For Artwork in Focus we explore individual artworks, critiquing their style and discussing their socio-political context. Today we look at Tower Shaped Casket (12th century) by an Unidentified Artist.
About the Work
Title : Tower Shaped Casket
Artist : Unidentified Artist
Year : 12th century
Medium : Ivory plaques mounted on oak, with gilt bronze fittings
Dimensions : 28 x 22.5 x 22.5 cm (11 x 8 7/8 x 8 7/8 in.)
Location : Harvard Art Museums, Cambridge, Massachusetts.
During the Middle Ages, it was common for the Catholic Church as an institution to commission works and objets d’art. These were subsequently either used for decoration or ritual in the church. Artists creating these works would use the finest and richest materials to create them, since they were for the Church. Ivory and gold were commonly used, among other precious stones.

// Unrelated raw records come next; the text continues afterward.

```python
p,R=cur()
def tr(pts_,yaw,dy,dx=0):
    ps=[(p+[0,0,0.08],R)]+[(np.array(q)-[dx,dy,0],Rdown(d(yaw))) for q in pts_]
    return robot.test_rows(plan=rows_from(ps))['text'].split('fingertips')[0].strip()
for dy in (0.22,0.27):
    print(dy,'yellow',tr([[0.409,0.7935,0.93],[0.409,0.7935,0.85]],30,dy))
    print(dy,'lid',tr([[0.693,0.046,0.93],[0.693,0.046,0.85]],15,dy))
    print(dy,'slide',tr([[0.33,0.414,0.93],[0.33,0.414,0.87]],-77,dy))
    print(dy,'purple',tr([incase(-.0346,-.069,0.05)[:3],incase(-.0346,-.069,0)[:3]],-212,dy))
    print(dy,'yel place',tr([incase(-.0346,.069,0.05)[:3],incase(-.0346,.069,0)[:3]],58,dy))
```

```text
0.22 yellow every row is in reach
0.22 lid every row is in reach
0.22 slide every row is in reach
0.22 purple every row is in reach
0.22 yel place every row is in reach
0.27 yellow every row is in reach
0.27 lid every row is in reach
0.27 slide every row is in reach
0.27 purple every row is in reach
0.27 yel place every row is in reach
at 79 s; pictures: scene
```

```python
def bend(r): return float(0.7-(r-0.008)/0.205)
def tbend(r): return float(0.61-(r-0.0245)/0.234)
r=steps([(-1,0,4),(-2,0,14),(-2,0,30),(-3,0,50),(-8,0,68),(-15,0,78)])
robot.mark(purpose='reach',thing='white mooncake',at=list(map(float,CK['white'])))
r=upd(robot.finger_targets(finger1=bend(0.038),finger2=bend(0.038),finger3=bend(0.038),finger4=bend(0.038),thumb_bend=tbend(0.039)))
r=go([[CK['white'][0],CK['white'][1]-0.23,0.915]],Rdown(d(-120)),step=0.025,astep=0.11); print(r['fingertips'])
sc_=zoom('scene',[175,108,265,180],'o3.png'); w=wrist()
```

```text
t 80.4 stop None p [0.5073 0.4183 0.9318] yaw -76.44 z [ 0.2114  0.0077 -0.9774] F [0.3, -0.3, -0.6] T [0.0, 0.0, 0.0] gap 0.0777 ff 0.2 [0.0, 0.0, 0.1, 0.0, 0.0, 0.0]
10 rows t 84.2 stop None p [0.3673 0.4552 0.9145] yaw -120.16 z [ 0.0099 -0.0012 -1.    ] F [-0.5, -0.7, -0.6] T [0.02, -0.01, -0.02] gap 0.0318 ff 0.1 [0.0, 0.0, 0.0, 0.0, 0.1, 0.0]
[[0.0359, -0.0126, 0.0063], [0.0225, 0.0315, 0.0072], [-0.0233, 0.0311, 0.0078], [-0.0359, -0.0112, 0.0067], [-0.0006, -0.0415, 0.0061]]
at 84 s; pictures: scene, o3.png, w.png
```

According to the digital archive of the Harvard Art Museums :
“The distinctive five-lobed handle and ornamental latch of this box, made of ivory plaques set around a wooden core, are typical of a group of objects made in Sicily in the twelfth century, when the island was under Norman Christian rule…The box eventually became part of what is known as the Guelph Treasure, a hoard of objects housed for over nine hundred years in the Cathedral of Saint Blaise, in Brunswick, Germany.”
This box was most probably used to hold jewelry, or as a wedding box. It was sold by the descendants of the Duke of Brunswick to the Museum.
Unidentified Artist’s Tower Shaped Casket is housed in the Harvard Art Museums in Room 2440. It is part of the museum’s collection of Medieval Art.